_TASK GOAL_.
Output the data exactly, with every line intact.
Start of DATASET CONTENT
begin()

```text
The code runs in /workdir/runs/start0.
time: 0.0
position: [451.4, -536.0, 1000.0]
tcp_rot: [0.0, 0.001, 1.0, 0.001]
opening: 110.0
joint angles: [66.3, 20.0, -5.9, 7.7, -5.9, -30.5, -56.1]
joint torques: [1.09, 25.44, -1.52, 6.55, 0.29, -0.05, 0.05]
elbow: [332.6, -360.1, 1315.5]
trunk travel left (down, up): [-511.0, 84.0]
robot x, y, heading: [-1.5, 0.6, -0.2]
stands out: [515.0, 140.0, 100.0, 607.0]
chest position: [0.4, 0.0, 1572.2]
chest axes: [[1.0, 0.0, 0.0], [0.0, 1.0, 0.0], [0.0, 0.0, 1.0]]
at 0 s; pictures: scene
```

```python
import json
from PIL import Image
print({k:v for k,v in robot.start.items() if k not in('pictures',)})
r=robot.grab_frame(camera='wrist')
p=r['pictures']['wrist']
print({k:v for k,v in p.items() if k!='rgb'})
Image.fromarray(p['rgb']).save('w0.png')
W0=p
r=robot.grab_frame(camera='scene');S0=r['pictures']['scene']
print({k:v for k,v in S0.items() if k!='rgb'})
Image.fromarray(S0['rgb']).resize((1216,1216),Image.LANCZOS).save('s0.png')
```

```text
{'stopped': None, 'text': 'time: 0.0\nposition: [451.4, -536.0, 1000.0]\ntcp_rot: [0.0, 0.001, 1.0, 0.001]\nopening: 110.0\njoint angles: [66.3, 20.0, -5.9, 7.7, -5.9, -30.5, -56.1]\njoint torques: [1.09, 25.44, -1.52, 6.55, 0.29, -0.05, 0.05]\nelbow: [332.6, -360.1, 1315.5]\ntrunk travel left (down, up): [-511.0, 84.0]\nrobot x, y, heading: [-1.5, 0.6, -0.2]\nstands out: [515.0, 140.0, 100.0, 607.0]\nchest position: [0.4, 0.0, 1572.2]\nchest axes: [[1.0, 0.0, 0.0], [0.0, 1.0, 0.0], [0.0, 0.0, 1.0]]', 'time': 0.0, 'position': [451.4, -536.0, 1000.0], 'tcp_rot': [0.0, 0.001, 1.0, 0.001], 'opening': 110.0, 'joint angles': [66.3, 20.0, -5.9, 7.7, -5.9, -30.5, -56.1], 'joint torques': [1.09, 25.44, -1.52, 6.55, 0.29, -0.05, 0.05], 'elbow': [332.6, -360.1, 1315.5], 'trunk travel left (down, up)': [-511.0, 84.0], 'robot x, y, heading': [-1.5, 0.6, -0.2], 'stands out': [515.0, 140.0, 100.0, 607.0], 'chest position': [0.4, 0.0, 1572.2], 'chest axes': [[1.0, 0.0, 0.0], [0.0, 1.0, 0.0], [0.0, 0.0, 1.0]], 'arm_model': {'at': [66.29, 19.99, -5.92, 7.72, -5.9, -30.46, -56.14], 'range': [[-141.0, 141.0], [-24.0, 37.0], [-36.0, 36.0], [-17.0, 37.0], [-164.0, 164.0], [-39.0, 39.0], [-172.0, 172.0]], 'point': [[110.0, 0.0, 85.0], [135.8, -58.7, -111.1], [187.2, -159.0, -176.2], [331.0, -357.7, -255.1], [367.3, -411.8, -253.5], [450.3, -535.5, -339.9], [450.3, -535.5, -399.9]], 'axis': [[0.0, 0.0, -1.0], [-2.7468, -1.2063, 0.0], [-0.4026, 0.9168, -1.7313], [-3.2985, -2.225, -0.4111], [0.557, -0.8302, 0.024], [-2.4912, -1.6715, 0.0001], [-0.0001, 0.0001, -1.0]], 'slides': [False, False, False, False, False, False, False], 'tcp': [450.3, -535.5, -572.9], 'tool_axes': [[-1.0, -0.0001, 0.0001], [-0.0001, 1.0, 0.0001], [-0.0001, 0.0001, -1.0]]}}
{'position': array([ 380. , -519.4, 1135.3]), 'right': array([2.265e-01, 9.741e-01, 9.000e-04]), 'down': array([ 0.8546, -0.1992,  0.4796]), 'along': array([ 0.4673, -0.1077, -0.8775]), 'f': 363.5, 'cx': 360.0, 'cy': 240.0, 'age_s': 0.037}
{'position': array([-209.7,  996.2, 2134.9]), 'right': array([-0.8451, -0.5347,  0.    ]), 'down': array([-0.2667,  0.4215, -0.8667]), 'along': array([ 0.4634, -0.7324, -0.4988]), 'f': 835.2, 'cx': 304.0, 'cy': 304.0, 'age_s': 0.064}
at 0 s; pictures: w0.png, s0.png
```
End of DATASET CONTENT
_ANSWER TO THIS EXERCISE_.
begin()

```text
The code runs in /workdir/runs/start0.
time: 0.0
position: [451.4, -536.0, 1000.0]
tcp_rot: [0.0, 0.001, 1.0, 0.001]
opening: 110.0
joint angles: [66.3, 20.0, -5.9, 7.7, -5.9, -30.5, -56.1]
joint torques: [1.09, 25.44, -1.52, 6.55, 0.29, -0.05, 0.05]
elbow: [332.6, -360.1, 1315.5]
trunk travel left (down, up): [-511.0, 84.0]
robot x, y, heading: [-1.5, 0.6, -0.2]
stands out: [515.0, 140.0, 100.0, 607.0]
chest position: [0.4, 0.0, 1572.2]
chest axes: [[1.0, 0.0, 0.0], [0.0, 1.0, 0.0], [0.0, 0.0, 1.0]]
at 0 s; pictures: scene
```

```python
import json
from PIL import Image
print({k:v for k,v in robot.start.items() if k not in('pictures',)})
r=robot.grab_frame(camera='wrist')
p=r['pictures']['wrist']
print({k:v for k,v in p.items() if k!='rgb'})
Image.fromarray(p['rgb']).save('w0.png')
W0=p
r=robot.grab_frame(camera='scene');S0=r['pictures']['scene']
print({k:v for k,v in S0.items() if k!='rgb'})
Image.fromarray(S0['rgb']).resize((1216,1216),Image.LANCZOS).save('s0.png')
```

```text
{'stopped': None, 'text': 'time: 0.0\nposition: [451.4, -536.0, 1000.0]\ntcp_rot: [0.0, 0.001, 1.0, 0.001]\nopening: 110.0\njoint angles: [66.3, 20.0, -5.9, 7.7, -5.9, -30.5, -56.1]\njoint torques: [1.09, 25.44, -1.52, 6.55, 0.29, -0.05, 0.05]\nelbow: [332.6, -360.1, 1315.5]\ntrunk travel left (down, up): [-511.0, 84.0]\nrobot x, y, heading: [-1.5, 0.6, -0.2]\nstands out: [515.0, 140.0, 100.0, 607.0]\nchest position: [0.4, 0.0, 1572.2]\nchest axes: [[1.0, 0.0, 0.0], [0.0, 1.0, 0.0], [0.0, 0.0, 1.0]]', 'time': 0.0, 'position': [451.4, -536.0, 1000.0], 'tcp_rot': [0.0, 0.001, 1.0, 0.001], 'opening': 110.0, 'joint angles': [66.3, 20.0, -5.9, 7.7, -5.9, -30.5, -56.1], 'joint torques': [1.09, 25.44, -1.52, 6.55, 0.29, -0.05, 0.05], 'elbow': [332.6, -360.1, 1315.5], 'trunk travel left (down, up)': [-511.0, 84.0], 'robot x, y, heading': [-1.5, 0.6, -0.2], 'stands out': [515.0, 140.0, 100.0, 607.0], 'chest position': [0.4, 0.0, 1572.2], 'chest axes': [[1.0, 0.0, 0.0], [0.0, 1.0, 0.0], [0.0, 0.0, 1.0]], 'arm_model': {'at': [66.29, 19.99, -5.92, 7.72, -5.9, -30.46, -56.14], 'range': [[-141.0, 141.0], [-24.0, 37.0], [-36.0, 36.0], [-17.0, 37.0], [-164.0, 164.0], [-39.0, 39.0], [-172.0, 172.0]], 'point': [[110.0, 0.0, 85.0], [135.8, -58.7, -111.1], [187.2, -159.0, -176.2], [331.0, -357.7, -255.1], [367.3, -411.8, -253.5], [450.3, -535.5, -339.9], [450.3, -535.5, -399.9]], 'axis': [[0.0, 0.0, -1.0], [-2.7468, -1.2063, 0.0], [-0.4026, 0.9168, -1.7313], [-3.2985, -2.225, -0.4111], [0.557, -0.8302, 0.024], [-2.4912, -1.6715, 0.0001], [-0.0001, 0.0001, -1.0]], 'slides': [False, False, False, False, False, False, False], 'tcp': [450.3, -535.5, -572.9], 'tool_axes': [[-1.0, -0.0001, 0.0001], [-0.0001, 1.0, 0.0001], [-0.0001, 0.0001, -1.0]]}}
{'position': array([ 380. , -519.4, 1135.3]), 'right': array([2.265e-01, 9.741e-01, 9.000e-04]), 'down': array([ 0.8546, -0.1992,  0.4796]), 'along': array([ 0.4673, -0.1077, -0.8775]), 'f': 363.5, 'cx': 360.0, 'cy': 240.0, 'age_s': 0.037}
{'position': array([-209.7,  996.2, 2134.9]), 'right': array([-0.8451, -0.5347,  0.    ]), 'down': array([-0.2667,  0.4215, -0.8667]), 'along': array([ 0.4634, -0.7324, -0.4988]), 'f': 835.2, 'cx': 304.0, 'cy': 304.0, 'age_s': 0.064}
at 0 s; pictures: w0.png, s0.png
```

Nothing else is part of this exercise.